Swiss parliament rejects tougher investment rules
SWITZERLAND - The smaller chamber of the Swiss parliament has rejected a motion by the Social Democrats to ban certain types of investments, such as hedge funds, within pensionskassen.
The Social Democrats want to forbid pensionskassen from investing in hedge funds, structured products and actively-managed funds.
The party argued these instruments had a short-term investment horizon and carried too high a risk, and were therefore not suited for pensionskassen.
A representative of the Social Democrats in the so-called "Ständerat", the smaller chamber of the Swiss parliament, argued there was no scientific evidence that active management led to better results than passive management and claimed they were only likely to earn banks more money.
"It is interesting that banks avoid these actively-managed funds in their own pensionskassen," said Simonetta Sommaruga, a Social Democratic representative.
The party also demanded there be compulsory hedging of exchange rates in situations where pensionskassen hold investments in foreign currencies.

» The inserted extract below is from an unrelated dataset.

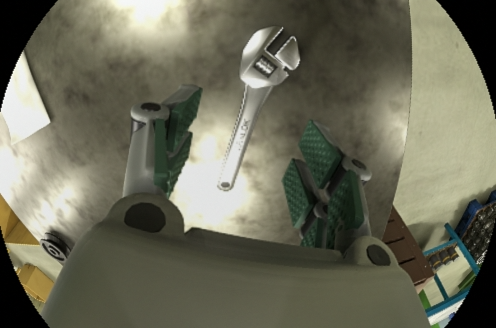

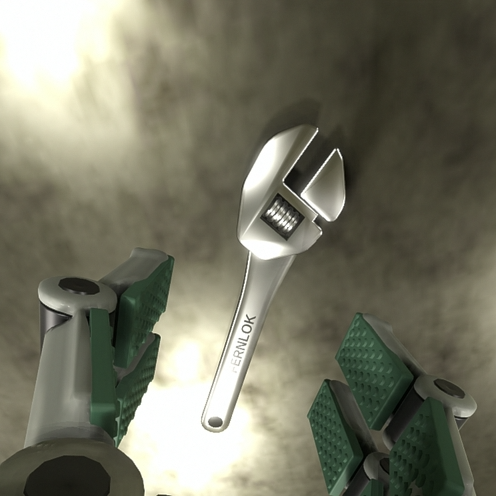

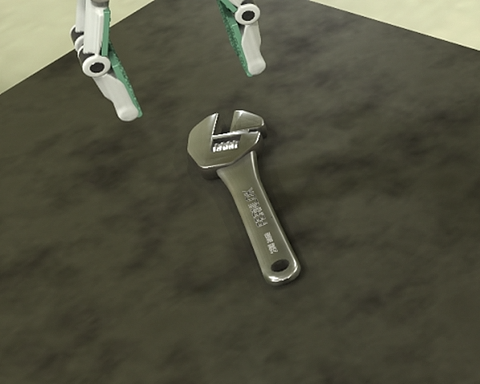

However, critics argued the investment rules already in place for Swiss pensionskassen were sufficient to let each fund decide for itself how much risk it could take.

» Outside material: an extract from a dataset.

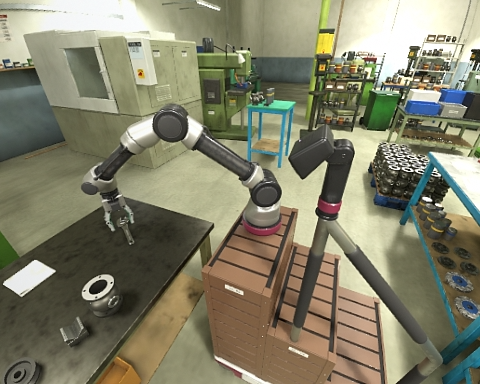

Others ministers pointed out investing only in bonds would never yield the necessary returns, and the proposals were eventually rejected by 18 to nine votes.
At the same time, however, 20 representatives in the assembly voted with a Social Democrats proposal obliging pensionskassen to disclose the names of any consultants they have used to arrive at investment decisions.
Only six delegates voted against this part of the motion, even though a government representative pointed out it might be difficult to implement as pensionskassen use a wide range of advisers and consultants.